Entrepreneurs

3 Benefits Of Workplace Monogamy–And How To Find It

Mike Stephenson, an Entrepreneurs’ Organization (EO) member in Vancouver, is co-founder and CEO of addy, which uses the principles of crowdfunding to make real estate investing accessible to everyone, including Black, indigenous, people of color, LGBTQ2S+ and other underrepresented groups. We asked Mike about the benefits of having a long-lasting, monogamous co-founder. Here’s what he shared.

Ultimatums can mean the end of a relationship, but I remember one that sparked a new beginning–and this isn’t a breakup story.

After 12 years in business together, I wanted to start a new venture in the Philippines. I was up-front: Working remotely wasn’t an option. My co-founder, Stephen, was either coming with me–or we were splitting up. 

To some, this might seem dramatic. But Stephen and I were accustomed to candid conversations. We went to the same high school, carpooled to college, and cut our teeth as entrepreneurs together–we’ve been told we fight like brothers. At that moment, it felt like we might be on the precipice of a breakup. 

Entrepreneurship can be lonely. Your romantic partner and colleagues don’t share the burden of running your business–so when you have anxieties or need to vent, it can feel like there’s no one to talk to. Add a pandemic, political unrest, and extreme weather events–and perhaps it’s never been more important to have a steady hand to navigate work life with. 

Whether you’re starting a new business or looking for a colleague to grow with professionally, here are three things to look for in a monogamous work partner.

Look for someone you can have challenging conversations with

There’s a saying: never marry someone you wouldn’t want to divorce. In my experience, the same is true with a business partner. Breakup conversations can be beneficial–as I discovered after I dropped my ultimatum.

From the start, my co-founder and I agreed we wouldn’t make big decisions or even respond to propositions until we’ve really heard what the other person is saying. It takes practice to hear the truth without getting defensive or reactive, but there’s nothing more important. 

When I told Stephen my idea for the Philippines, he didn’t say yes right away. He talked with his wife, who was on maternity leave with a newborn and their 2-year-old. They took time to process and decide together. Letting the decision marinate worked: A few weeks later, we all moved overseas.

Sometimes we joke, “Who’d get the kids in the divorce?” But beyond the jokes, putting a shareholders’ agreement in place is crucial. Many small business partners don’t and eventually find themselves in a tricky situation. 

If Stephen hadn’t agreed to move, I know splitting up would have been a respectful process. Every business experiences ebbs and flows. Knowing you can have a candid conversation and walk away if necessary is vital to a healthy partnership. 

Find a partner who delivers where you can’t 

Even before I met Stephen, I heard about his incredible knack for sales. As someone who’s more comfortable in the background, recognizing his strengths were my weaknesses (and vice versa) helped make our partnership mutually beneficial. 

It’s empowering to realize you don’t have to be good at everything because you have someone who’s great at what you don’t enjoy. It allows us both to lean into our strong suits. 

When we first started, Stephen was more front-of-house, and I was more back-of-house, focusing on things like research and development and product. Now, as CEO, I’m accountable for the vision and ensuring we’re true to our company’s values and mission.

Find somebody who recognizes and values your strengths but who can also see parts of the puzzle that don’t come naturally to you.
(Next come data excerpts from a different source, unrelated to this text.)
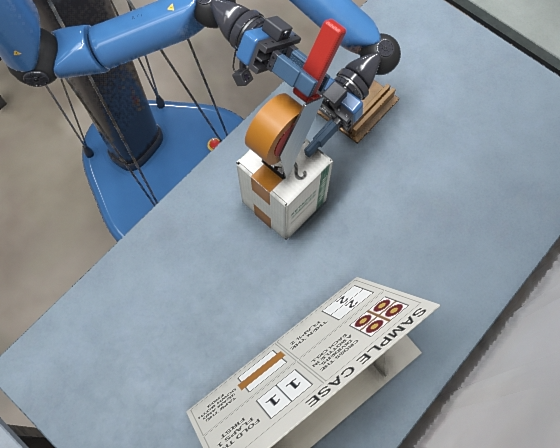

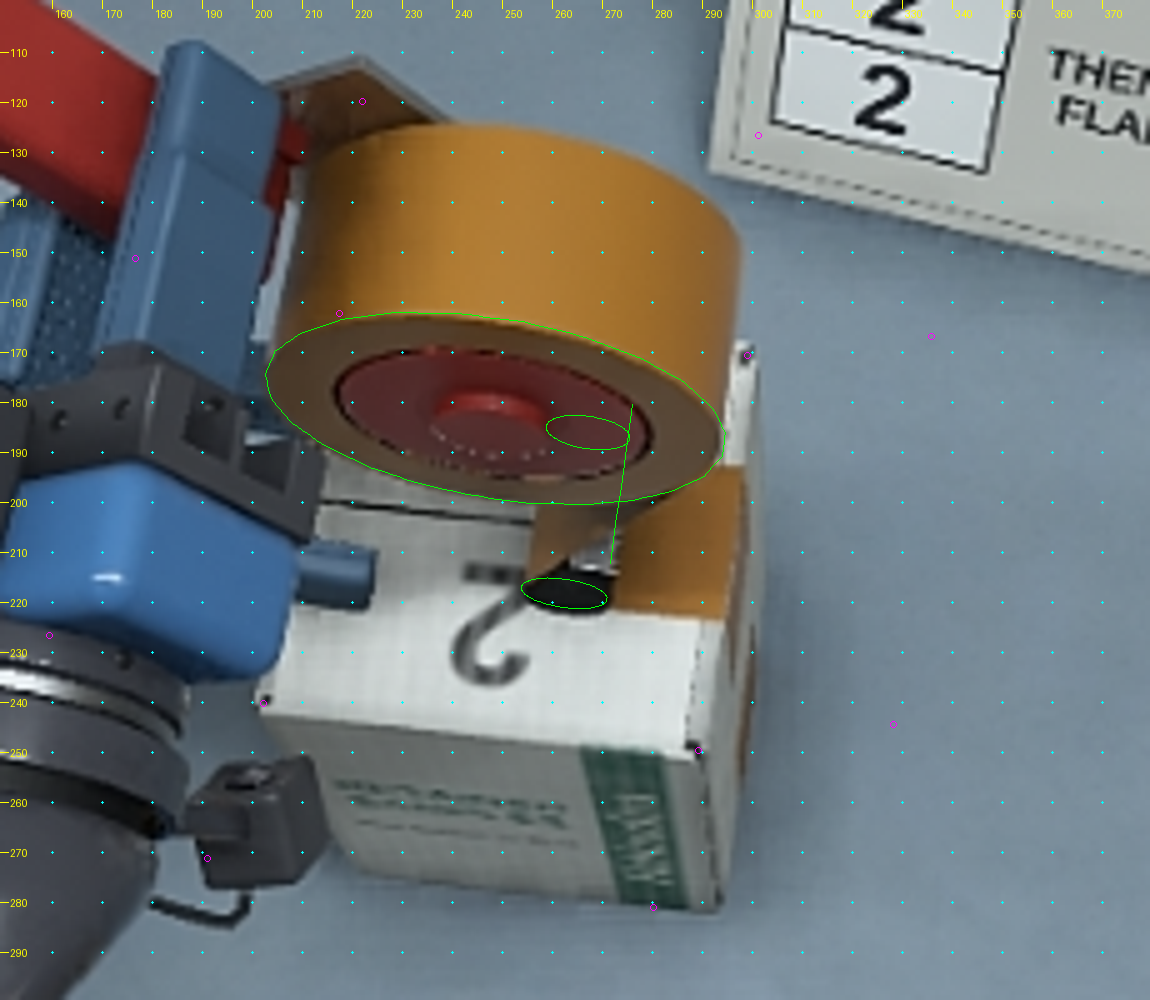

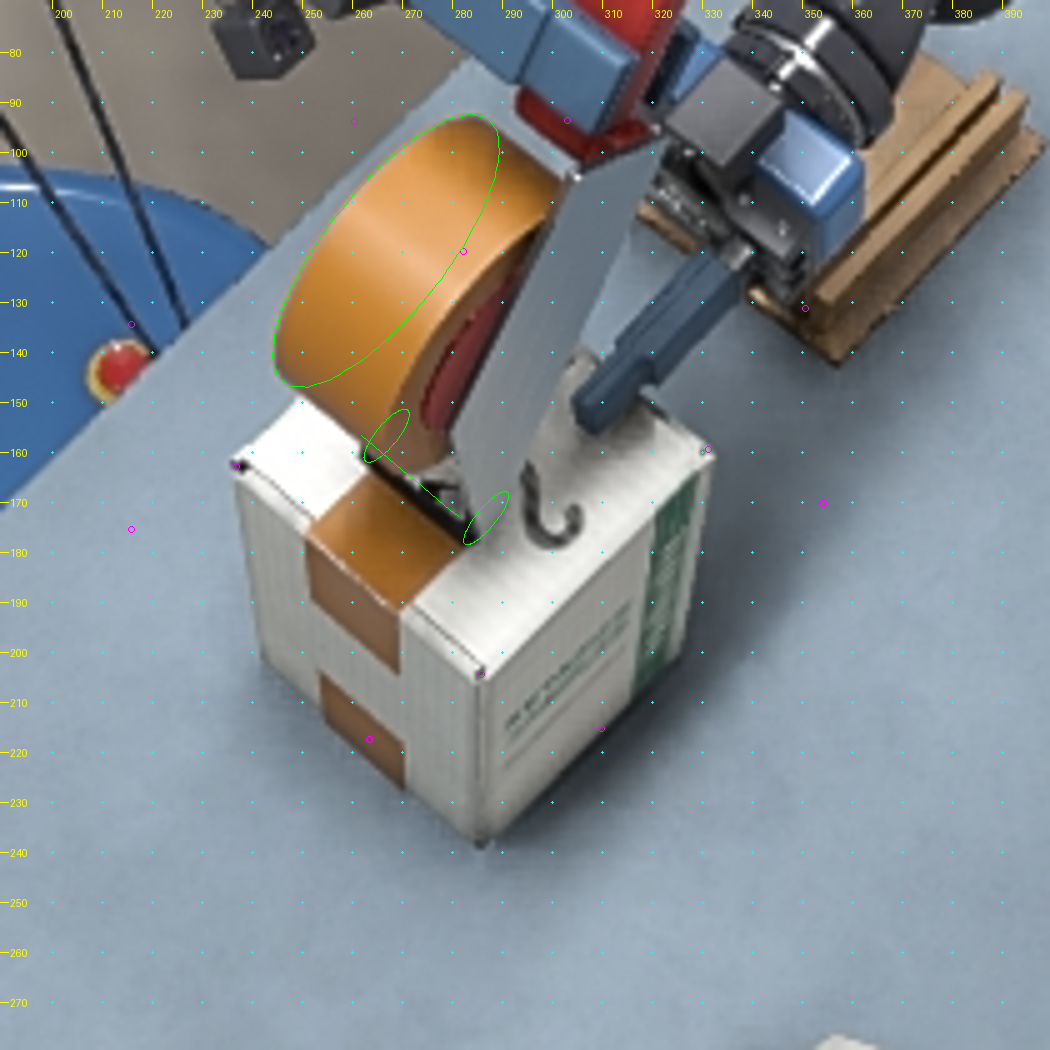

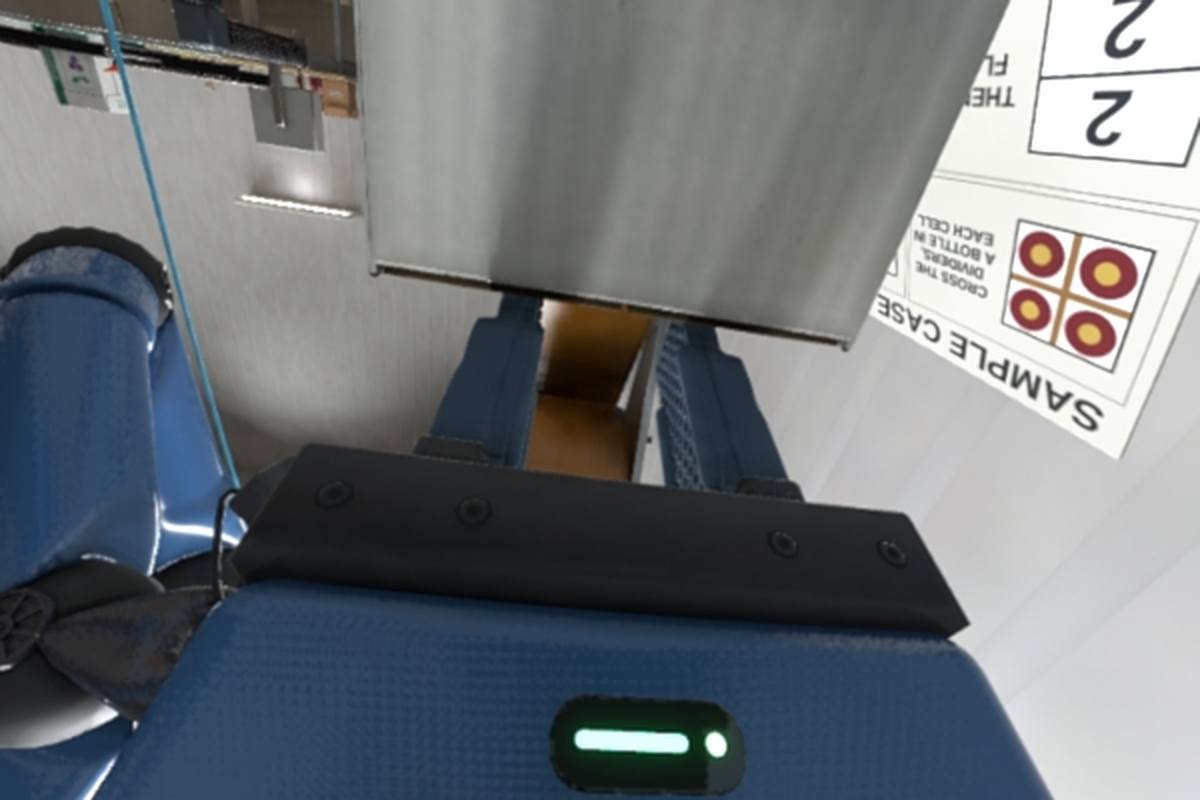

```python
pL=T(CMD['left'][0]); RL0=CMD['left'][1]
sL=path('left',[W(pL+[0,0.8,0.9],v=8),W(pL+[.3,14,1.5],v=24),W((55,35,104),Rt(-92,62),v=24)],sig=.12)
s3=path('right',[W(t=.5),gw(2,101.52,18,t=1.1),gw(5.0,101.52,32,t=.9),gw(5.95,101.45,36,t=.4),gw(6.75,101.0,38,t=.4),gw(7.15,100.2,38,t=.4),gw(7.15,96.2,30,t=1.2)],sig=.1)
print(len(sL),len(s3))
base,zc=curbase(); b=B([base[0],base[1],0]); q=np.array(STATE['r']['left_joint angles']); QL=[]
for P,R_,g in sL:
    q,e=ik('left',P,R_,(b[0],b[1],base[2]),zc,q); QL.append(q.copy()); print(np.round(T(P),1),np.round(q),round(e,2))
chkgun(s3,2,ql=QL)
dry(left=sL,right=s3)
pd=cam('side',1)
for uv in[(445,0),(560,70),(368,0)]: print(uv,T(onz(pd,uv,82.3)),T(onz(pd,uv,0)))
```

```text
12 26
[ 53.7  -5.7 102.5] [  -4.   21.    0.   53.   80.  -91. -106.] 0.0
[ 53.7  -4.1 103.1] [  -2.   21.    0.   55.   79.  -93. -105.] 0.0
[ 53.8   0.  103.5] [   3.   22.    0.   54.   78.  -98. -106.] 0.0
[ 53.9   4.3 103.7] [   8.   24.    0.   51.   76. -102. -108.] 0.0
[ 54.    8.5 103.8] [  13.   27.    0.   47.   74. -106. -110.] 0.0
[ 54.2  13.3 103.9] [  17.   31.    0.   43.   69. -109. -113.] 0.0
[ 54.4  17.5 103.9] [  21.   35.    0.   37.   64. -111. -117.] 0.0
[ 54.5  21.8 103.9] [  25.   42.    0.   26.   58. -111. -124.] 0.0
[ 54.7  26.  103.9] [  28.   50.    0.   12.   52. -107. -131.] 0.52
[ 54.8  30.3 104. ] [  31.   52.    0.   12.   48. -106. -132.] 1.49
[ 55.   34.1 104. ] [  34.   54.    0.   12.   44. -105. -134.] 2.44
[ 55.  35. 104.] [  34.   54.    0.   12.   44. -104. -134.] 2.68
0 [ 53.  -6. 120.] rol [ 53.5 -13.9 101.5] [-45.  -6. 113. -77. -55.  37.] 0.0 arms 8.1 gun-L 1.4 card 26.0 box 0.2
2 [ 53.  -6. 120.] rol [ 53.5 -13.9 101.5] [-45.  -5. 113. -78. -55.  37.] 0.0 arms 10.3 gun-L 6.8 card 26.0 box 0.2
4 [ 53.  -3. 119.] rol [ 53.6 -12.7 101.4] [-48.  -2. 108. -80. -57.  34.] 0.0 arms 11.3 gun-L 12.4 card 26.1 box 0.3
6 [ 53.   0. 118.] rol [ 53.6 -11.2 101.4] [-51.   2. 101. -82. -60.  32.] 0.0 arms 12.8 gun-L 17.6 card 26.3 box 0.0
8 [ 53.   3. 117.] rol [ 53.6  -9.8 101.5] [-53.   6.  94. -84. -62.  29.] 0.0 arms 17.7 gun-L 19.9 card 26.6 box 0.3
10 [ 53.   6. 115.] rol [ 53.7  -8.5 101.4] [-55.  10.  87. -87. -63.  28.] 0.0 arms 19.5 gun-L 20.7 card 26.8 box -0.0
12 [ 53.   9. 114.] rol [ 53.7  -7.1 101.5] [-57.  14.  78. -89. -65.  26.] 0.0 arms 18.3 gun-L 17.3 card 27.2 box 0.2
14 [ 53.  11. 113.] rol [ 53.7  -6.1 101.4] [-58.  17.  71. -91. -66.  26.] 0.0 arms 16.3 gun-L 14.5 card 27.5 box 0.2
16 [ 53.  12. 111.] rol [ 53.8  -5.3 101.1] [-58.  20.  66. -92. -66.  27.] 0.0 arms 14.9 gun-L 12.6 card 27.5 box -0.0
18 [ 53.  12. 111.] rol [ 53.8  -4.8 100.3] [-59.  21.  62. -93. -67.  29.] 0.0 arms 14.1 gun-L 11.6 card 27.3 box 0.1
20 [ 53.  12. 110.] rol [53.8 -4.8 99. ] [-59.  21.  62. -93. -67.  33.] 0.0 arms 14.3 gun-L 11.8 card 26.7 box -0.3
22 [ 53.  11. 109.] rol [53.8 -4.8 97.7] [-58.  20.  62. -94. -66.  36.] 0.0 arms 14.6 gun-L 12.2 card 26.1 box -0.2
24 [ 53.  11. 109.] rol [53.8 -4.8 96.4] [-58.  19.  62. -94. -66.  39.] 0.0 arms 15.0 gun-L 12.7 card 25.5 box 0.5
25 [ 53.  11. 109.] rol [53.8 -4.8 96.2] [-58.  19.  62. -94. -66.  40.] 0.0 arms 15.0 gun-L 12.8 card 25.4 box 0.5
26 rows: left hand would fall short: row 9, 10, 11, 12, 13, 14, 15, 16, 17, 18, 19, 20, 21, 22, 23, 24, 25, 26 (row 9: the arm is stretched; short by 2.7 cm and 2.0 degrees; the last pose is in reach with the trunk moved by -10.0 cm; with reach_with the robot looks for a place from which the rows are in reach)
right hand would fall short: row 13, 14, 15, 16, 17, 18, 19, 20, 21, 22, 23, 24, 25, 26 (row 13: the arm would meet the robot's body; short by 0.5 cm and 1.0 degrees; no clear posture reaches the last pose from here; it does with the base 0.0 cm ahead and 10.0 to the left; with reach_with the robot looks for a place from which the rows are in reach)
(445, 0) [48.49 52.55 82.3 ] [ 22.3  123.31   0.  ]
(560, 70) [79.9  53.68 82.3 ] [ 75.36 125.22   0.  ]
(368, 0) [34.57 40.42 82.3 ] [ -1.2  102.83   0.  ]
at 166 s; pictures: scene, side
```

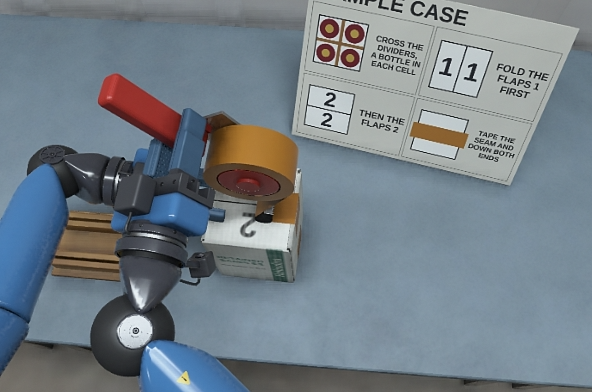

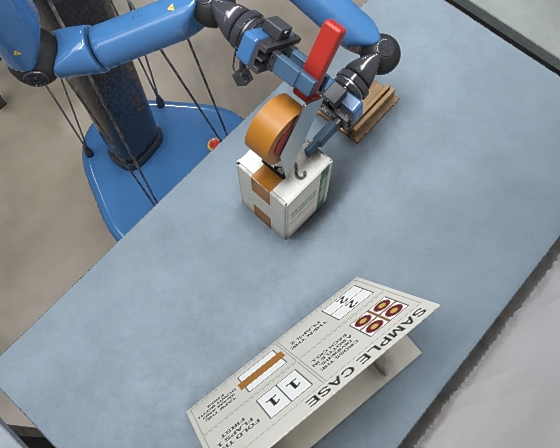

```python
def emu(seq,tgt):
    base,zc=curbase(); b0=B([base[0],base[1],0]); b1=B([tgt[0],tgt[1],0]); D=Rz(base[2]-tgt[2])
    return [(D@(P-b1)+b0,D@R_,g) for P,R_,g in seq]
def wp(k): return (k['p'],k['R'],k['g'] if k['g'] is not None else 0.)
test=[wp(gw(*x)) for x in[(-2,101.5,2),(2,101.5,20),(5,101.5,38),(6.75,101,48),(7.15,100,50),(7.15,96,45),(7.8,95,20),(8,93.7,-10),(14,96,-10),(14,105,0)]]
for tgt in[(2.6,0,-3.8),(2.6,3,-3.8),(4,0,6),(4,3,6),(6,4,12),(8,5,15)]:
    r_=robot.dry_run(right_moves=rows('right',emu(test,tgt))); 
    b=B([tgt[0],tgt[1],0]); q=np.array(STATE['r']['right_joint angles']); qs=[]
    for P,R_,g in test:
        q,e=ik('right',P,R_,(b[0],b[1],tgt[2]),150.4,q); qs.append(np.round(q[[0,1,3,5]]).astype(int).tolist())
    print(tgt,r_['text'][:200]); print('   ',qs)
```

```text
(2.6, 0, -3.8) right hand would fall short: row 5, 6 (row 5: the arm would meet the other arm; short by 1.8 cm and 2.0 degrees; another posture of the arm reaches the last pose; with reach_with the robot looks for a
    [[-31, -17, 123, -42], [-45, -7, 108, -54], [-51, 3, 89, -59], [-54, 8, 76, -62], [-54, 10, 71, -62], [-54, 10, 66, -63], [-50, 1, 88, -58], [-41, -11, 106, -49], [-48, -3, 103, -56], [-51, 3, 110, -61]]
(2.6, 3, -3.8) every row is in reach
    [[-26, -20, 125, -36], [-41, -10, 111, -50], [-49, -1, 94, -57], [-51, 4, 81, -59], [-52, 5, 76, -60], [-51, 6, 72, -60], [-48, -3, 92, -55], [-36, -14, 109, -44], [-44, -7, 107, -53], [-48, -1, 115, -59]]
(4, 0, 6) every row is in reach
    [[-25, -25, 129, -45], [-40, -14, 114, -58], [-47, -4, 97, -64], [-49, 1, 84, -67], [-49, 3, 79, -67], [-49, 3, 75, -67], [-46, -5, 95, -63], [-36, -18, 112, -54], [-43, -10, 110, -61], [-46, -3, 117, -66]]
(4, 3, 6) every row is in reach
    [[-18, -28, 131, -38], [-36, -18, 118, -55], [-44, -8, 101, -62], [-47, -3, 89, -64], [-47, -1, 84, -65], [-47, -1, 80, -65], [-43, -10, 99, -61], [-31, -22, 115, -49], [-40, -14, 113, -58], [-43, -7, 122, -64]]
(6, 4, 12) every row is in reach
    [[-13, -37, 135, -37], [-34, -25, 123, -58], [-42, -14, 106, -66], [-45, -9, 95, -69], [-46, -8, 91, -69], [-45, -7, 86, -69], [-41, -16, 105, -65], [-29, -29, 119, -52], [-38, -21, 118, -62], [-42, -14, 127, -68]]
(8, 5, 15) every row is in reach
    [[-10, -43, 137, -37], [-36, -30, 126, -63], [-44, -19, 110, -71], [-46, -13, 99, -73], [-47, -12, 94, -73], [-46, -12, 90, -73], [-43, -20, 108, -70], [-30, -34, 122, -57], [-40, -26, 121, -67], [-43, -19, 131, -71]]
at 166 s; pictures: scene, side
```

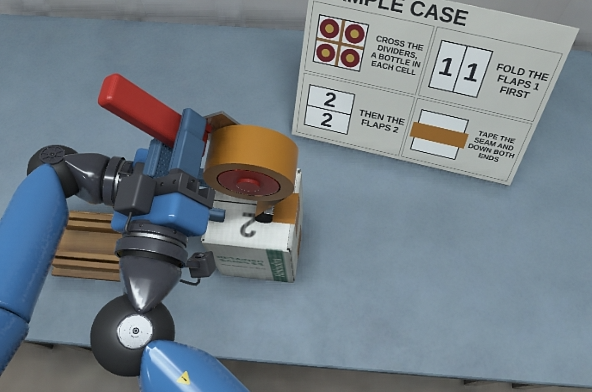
Gartner research shows leaders who take a complementary approach perform better personally and lead teams that perform 60 percent better than others. 

If your values don’t align personally, you won’t get far professionally 

Although our differences make us complementary leaders, we’re even stronger because of what we have in common: our values. 

Many of the core values Stephen and I share are courtesy of our parents, who had similar approaches to raising their kids. They valued and prioritized education and were intentional about which school we attended. Our school motto was ingrained in us: Semper Fidelis–always faithful. 

Our values are helpful anchors, grounding us in what’s important and reminding us of who we are and why we run our business.

We also share another important trait–we’re intrinsically motivated by our company mission. Our business is helping Black, indigenous, people of color, LGBTQ2S+ and other underrepresented groups participate in real estate investment. That shared passion fuels our work.

There’s nothing more fulfilling than helping an employee immigrate to Canada, or knowing your company has helped give a colleague the security to make a significant life decision like having a baby or getting married. 

For all the highs, however, leading a company has its share of lows. It’s a lot less lonely knowing there’s someone steering the operation with me. When you find the right co-founder, it’s like driving the best car with the windows down, and your favorite playlist cranked: Without your ride-or-die beside you, the reward is just not as good. 

The opinions expressed here by Inc.com columnists are their own, not those of Inc.com.